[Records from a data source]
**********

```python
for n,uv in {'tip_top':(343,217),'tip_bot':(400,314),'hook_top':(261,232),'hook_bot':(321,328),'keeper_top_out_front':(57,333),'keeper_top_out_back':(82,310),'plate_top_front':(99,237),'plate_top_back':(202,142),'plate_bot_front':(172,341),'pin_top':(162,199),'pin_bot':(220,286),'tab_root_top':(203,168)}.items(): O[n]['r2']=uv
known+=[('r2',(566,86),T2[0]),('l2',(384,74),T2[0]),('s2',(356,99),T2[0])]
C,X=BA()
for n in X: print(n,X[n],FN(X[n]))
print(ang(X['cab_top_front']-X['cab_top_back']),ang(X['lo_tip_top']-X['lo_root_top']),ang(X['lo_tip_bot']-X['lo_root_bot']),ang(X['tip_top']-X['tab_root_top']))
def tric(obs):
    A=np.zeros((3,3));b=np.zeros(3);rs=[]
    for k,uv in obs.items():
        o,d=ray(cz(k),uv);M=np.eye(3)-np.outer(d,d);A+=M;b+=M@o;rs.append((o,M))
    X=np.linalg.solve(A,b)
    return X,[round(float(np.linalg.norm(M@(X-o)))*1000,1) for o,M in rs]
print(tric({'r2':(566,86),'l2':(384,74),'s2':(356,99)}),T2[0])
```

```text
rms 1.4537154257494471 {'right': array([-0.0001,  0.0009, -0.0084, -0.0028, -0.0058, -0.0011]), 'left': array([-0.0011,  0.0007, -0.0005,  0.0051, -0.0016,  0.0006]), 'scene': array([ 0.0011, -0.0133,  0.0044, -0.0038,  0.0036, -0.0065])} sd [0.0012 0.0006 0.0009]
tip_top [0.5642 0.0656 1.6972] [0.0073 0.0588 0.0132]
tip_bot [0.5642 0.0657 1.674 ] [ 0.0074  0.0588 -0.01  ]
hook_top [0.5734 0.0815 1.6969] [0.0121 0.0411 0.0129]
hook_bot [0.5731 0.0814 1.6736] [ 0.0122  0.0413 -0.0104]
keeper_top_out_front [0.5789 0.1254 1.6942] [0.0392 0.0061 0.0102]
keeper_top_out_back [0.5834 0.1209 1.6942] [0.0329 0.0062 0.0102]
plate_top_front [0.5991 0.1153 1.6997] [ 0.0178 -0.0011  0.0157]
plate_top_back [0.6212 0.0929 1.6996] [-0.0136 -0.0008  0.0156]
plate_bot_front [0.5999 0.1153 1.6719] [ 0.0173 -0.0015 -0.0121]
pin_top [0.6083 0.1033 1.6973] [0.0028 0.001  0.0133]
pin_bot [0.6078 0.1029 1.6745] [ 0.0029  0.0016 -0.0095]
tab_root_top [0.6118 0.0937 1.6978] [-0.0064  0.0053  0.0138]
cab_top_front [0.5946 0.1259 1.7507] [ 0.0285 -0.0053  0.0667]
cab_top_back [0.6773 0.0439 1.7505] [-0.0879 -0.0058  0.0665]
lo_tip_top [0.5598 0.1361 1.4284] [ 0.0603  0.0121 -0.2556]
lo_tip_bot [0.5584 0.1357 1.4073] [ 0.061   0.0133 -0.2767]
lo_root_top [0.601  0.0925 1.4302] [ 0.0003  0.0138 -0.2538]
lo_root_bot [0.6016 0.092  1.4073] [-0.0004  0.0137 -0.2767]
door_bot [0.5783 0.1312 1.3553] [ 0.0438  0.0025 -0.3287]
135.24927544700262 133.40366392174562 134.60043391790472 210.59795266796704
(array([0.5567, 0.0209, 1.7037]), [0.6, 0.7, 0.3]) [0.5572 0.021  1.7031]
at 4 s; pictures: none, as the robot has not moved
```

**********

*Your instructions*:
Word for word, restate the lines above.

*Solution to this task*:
```python
for n,uv in {'tip_top':(343,217),'tip_bot':(400,314),'hook_top':(261,232),'hook_bot':(321,328),'keeper_top_out_front':(57,333),'keeper_top_out_back':(82,310),'plate_top_front':(99,237),'plate_top_back':(202,142),'plate_bot_front':(172,341),'pin_top':(162,199),'pin_bot':(220,286),'tab_root_top':(203,168)}.items(): O[n]['r2']=uv
known+=[('r2',(566,86),T2[0]),('l2',(384,74),T2[0]),('s2',(356,99),T2[0])]
C,X=BA()
for n in X: print(n,X[n],FN(X[n]))
print(ang(X['cab_top_front']-X['cab_top_back']),ang(X['lo_tip_top']-X['lo_root_top']),ang(X['lo_tip_bot']-X['lo_root_bot']),ang(X['tip_top']-X['tab_root_top']))
def tric(obs):
    A=np.zeros((3,3));b=np.zeros(3);rs=[]
    for k,uv in obs.items():
        o,d=ray(cz(k),uv);M=np.eye(3)-np.outer(d,d);A+=M;b+=M@o;rs.append((o,M))
    X=np.linalg.solve(A,b)
    return X,[round(float(np.linalg.norm(M@(X-o)))*1000,1) for o,M in rs]
print(tric({'r2':(566,86),'l2':(384,74),'s2':(356,99)}),T2[0])
```

```text
rms 1.4537154257494471 {'right': array([-0.0001,  0.0009, -0.0084, -0.0028, -0.0058, -0.0011]), 'left': array([-0.0011,  0.0007, -0.0005,  0.0051, -0.0016,  0.0006]), 'scene': array([ 0.0011, -0.0133,  0.0044, -0.0038,  0.0036, -0.0065])} sd [0.0012 0.0006 0.0009]
tip_top [0.5642 0.0656 1.6972] [0.0073 0.0588 0.0132]
tip_bot [0.5642 0.0657 1.674 ] [ 0.0074  0.0588 -0.01  ]
hook_top [0.5734 0.0815 1.6969] [0.0121 0.0411 0.0129]
hook_bot [0.5731 0.0814 1.6736] [ 0.0122  0.0413 -0.0104]
keeper_top_out_front [0.5789 0.1254 1.6942] [0.0392 0.0061 0.0102]
keeper_top_out_back [0.5834 0.1209 1.6942] [0.0329 0.0062 0.0102]
plate_top_front [0.5991 0.1153 1.6997] [ 0.0178 -0.0011  0.0157]
plate_top_back [0.6212 0.0929 1.6996] [-0.0136 -0.0008  0.0156]
plate_bot_front [0.5999 0.1153 1.6719] [ 0.0173 -0.0015 -0.0121]
pin_top [0.6083 0.1033 1.6973] [0.0028 0.001  0.0133]
pin_bot [0.6078 0.1029 1.6745] [ 0.0029  0.0016 -0.0095]
tab_root_top [0.6118 0.0937 1.6978] [-0.0064  0.0053  0.0138]
cab_top_front [0.5946 0.1259 1.7507] [ 0.0285 -0.0053  0.0667]
cab_top_back [0.6773 0.0439 1.7505] [-0.0879 -0.0058  0.0665]
lo_tip_top [0.5598 0.1361 1.4284] [ 0.0603  0.0121 -0.2556]
lo_tip_bot [0.5584 0.1357 1.4073] [ 0.061   0.0133 -0.2767]
lo_root_top [0.601  0.0925 1.4302] [ 0.0003  0.0138 -0.2538]
lo_root_bot [0.6016 0.092  1.4073] [-0.0004  0.0137 -0.2767]
door_bot [0.5783 0.1312 1.3553] [ 0.0438  0.0025 -0.3287]
135.24927544700262 133.40366392174562 134.60043391790472 210.59795266796704
(array([0.5567, 0.0209, 1.7037]), [0.6, 0.7, 0.3]) [0.5572 0.021  1.7031]
at 4 s; pictures: none, as the robot has not moved
```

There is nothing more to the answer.